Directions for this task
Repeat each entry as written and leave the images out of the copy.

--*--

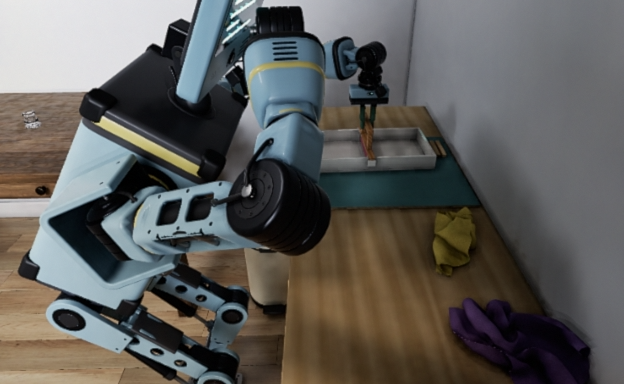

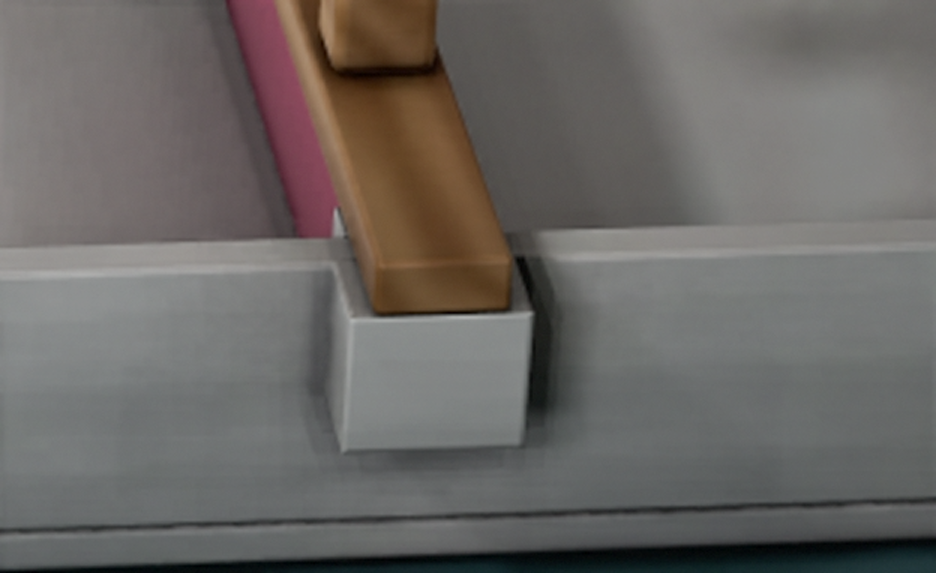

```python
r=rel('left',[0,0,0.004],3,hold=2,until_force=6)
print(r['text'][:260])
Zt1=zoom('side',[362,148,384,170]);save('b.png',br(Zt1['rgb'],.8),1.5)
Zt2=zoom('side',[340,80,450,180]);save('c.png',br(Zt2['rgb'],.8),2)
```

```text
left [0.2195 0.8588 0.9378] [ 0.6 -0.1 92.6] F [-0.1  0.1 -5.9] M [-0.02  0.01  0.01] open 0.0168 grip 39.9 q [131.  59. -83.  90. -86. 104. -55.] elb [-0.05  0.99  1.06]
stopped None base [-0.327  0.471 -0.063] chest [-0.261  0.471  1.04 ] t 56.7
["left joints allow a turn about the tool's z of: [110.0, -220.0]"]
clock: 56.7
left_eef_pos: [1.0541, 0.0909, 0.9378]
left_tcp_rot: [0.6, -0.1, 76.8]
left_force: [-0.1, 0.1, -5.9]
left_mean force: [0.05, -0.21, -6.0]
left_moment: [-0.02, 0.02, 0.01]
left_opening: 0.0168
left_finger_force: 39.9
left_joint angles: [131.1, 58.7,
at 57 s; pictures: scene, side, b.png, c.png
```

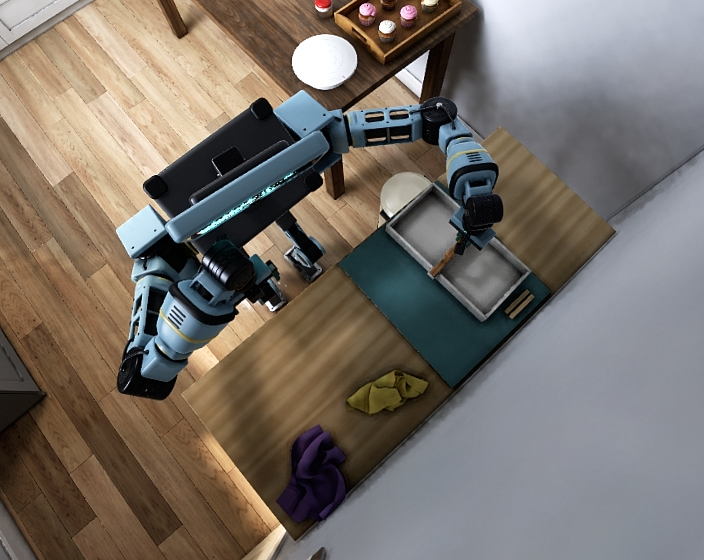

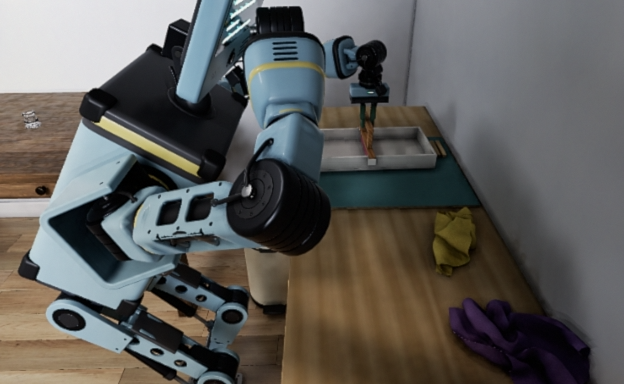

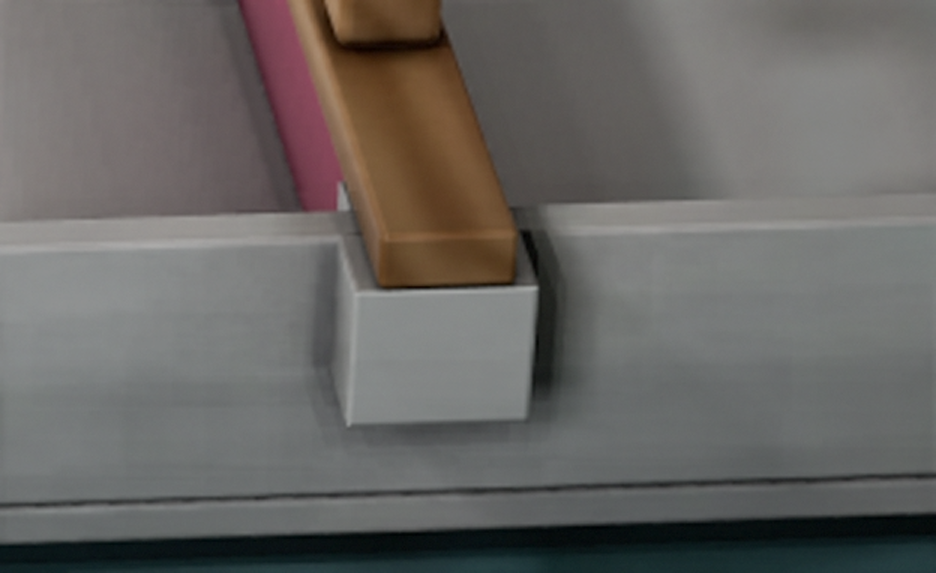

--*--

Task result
```python
r=rel('left',[0,0,0.004],3,hold=2,until_force=6)
print(r['text'][:260])
Zt1=zoom('side',[362,148,384,170]);save('b.png',br(Zt1['rgb'],.8),1.5)
Zt2=zoom('side',[340,80,450,180]);save('c.png',br(Zt2['rgb'],.8),2)
```

```text
left [0.2195 0.8588 0.9378] [ 0.6 -0.1 92.6] F [-0.1  0.1 -5.9] M [-0.02  0.01  0.01] open 0.0168 grip 39.9 q [131.  59. -83.  90. -86. 104. -55.] elb [-0.05  0.99  1.06]
stopped None base [-0.327  0.471 -0.063] chest [-0.261  0.471  1.04 ] t 56.7
["left joints allow a turn about the tool's z of: [110.0, -220.0]"]
clock: 56.7
left_eef_pos: [1.0541, 0.0909, 0.9378]
left_tcp_rot: [0.6, -0.1, 76.8]
left_force: [-0.1, 0.1, -5.9]
left_mean force: [0.05, -0.21, -6.0]
left_moment: [-0.02, 0.02, 0.01]
left_opening: 0.0168
left_finger_force: 39.9
left_joint angles: [131.1, 58.7,
at 57 s; pictures: scene, side, b.png, c.png
```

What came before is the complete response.